Fufi Saintz (ha votato 5 questo disco) alle 16:33 del 14 dicembre 2007 ha scritto:

Fufi Saintz

Bravini, sì, ma il voto cozza con quanto dici, che condivido: se penso a cosa abbia ispirato tutto ciò, a cosa stia sotto, mi rispondo anch'io: niente. E aggiugno: che pizza.

Va bene i Battles, van bene gli Stars of the Lid, va bene qualsiasi avanguardia, ma o reca piacere nell'ascolto, o deve almeno esserci un'idea sotto. Se è solo flusso di coscienza finisce per annoiare (me almeno), e comunque è gia stato fatto e strafatto.

Senò sembra gente che gioca a fare il figo con un qualsiasi programmino di editing multitrtaccia, alimentando le proprie (e altrui) masturbazioni mentali.
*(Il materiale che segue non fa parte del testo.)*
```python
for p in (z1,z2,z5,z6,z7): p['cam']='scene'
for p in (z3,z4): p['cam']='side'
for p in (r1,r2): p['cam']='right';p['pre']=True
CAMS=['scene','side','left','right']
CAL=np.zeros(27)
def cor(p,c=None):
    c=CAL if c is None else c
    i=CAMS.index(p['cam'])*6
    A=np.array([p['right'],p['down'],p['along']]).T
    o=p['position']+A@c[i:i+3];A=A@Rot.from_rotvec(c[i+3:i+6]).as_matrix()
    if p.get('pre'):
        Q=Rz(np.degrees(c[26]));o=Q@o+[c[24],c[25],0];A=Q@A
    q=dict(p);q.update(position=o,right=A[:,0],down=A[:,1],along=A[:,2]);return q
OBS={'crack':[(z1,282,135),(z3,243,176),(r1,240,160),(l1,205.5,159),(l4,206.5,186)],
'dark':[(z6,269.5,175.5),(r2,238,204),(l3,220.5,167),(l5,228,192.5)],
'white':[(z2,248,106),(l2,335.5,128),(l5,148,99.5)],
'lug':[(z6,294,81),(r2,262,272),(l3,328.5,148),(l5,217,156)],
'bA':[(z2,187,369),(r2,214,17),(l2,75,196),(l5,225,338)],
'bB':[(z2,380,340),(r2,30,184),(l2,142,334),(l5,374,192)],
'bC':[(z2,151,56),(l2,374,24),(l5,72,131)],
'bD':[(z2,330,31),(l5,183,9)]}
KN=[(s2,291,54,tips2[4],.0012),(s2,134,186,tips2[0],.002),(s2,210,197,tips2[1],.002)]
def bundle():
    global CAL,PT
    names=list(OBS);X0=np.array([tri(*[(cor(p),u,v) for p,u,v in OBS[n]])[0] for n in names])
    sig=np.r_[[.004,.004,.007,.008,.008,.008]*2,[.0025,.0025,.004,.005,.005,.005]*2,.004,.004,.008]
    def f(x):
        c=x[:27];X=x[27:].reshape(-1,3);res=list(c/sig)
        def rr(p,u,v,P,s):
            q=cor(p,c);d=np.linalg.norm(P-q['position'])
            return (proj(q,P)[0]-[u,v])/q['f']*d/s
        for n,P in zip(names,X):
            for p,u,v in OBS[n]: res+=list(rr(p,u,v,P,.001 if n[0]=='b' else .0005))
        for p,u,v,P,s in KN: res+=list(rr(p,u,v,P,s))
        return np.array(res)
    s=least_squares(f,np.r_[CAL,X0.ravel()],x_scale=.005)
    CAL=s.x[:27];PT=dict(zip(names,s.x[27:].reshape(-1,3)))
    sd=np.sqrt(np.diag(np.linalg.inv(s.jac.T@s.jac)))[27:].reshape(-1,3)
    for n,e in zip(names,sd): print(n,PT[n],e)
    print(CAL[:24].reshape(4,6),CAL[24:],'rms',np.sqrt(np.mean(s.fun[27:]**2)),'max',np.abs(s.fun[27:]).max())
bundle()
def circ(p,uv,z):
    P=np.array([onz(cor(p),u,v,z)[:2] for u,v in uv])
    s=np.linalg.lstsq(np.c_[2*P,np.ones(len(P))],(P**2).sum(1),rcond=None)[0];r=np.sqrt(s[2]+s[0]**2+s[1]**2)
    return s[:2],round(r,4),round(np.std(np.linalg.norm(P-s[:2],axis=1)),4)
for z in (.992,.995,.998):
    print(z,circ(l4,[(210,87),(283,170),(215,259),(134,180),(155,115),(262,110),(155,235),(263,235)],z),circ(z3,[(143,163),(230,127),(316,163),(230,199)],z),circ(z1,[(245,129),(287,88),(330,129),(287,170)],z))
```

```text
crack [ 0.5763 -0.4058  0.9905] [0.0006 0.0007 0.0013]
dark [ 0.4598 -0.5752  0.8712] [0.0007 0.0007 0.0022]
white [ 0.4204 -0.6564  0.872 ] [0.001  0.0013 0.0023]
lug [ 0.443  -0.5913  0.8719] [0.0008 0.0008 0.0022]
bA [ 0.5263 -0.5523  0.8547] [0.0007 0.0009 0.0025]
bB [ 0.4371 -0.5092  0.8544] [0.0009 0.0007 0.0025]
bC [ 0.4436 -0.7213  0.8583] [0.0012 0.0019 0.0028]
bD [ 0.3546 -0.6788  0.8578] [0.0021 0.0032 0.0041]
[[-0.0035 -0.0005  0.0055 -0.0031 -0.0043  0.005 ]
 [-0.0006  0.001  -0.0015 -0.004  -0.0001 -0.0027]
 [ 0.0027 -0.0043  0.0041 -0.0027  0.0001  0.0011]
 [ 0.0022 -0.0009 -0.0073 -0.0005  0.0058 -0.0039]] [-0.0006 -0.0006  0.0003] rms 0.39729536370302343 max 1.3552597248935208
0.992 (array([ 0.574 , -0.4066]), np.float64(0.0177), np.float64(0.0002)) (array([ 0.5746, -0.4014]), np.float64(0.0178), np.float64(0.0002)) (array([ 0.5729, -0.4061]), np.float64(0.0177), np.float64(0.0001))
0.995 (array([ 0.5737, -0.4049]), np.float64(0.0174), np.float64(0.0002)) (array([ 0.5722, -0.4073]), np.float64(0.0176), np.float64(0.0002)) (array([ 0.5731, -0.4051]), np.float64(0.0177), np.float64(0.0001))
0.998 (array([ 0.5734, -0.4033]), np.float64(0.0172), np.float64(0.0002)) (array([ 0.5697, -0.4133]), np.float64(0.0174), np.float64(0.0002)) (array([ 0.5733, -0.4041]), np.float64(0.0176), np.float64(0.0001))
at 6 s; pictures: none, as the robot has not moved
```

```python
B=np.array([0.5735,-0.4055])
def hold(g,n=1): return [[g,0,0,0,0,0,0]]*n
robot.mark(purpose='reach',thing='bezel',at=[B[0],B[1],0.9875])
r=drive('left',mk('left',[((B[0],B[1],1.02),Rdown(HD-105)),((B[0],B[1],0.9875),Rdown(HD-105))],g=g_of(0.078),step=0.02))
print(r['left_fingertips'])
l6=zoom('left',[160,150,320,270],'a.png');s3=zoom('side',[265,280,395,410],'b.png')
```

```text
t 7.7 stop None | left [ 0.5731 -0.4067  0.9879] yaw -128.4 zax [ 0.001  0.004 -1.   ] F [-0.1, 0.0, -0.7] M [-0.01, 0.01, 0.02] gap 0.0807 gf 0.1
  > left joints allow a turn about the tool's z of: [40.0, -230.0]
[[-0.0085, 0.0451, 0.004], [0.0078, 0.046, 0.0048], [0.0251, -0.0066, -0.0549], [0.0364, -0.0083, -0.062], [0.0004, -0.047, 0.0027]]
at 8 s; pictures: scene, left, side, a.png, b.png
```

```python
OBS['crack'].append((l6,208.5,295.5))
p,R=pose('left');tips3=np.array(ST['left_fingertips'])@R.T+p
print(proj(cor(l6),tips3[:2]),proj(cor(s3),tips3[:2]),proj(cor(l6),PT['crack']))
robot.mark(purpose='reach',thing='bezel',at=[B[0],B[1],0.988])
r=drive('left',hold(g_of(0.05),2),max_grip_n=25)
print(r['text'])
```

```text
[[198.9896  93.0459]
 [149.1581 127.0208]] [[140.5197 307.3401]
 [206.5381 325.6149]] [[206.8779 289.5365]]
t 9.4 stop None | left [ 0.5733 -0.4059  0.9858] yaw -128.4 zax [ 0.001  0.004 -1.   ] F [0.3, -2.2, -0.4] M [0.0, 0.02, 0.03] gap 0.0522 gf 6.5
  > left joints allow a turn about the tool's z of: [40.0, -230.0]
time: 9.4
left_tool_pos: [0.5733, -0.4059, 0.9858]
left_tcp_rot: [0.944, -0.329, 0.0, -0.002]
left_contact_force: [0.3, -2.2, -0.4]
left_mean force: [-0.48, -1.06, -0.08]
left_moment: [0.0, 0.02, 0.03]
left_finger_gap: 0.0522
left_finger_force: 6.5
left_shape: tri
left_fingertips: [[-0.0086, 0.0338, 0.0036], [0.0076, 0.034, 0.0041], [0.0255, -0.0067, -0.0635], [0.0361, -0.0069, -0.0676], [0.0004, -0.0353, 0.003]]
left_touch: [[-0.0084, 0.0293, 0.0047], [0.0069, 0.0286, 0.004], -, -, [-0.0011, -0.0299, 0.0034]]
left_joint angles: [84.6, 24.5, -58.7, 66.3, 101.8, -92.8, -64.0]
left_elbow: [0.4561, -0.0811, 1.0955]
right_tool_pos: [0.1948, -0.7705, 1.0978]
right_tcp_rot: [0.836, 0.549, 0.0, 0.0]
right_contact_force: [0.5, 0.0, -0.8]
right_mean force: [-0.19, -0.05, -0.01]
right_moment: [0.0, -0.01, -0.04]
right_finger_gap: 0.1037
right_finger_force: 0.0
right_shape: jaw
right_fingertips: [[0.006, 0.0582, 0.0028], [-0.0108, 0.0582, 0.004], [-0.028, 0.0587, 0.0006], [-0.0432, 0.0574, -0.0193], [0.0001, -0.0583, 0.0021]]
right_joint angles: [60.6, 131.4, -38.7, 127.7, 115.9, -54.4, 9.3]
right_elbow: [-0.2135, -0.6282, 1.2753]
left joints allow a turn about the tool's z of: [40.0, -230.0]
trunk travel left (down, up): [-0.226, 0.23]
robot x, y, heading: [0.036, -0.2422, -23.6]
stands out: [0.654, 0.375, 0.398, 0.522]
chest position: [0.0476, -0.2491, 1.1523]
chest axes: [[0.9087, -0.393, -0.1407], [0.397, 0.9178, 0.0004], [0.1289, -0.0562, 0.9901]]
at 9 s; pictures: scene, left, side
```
Cas (ha votato 9 questo disco) alle 17:21 del 14 dicembre 2007 ha scritto:

ti dirò, non mi sembra solo un flusso di coscienza, ti consiglio di farti un giro sul loro sito web...ti verranno illustrate le famose idee che ci sono sotto. per quanto riguarda il voto...de gustibus!

Marco_Biasio, autore, alle 17:41 del 14 dicembre 2007 ha scritto:

Caro Filippo

Giusto il tuo commento, ma si vede che John Zorn lo conosci gran poco. Altrimenti, capiresti che quel 5 è un insulto, non a me, ma al gruppo. Non il voto in sè, ma le motivazioni che attribuisci. Rimanendo convinto che sia giusto che ognuno abbia le proprie idee, ti saluto

eddie (ha votato 5 questo disco) alle 9:30 del 22 dicembre 2007 ha scritto:

anche secondo me giocano a fare i fighi, qualcuno ci cade sempre è inevitabile, per gli altri sono pallosi e boriosi!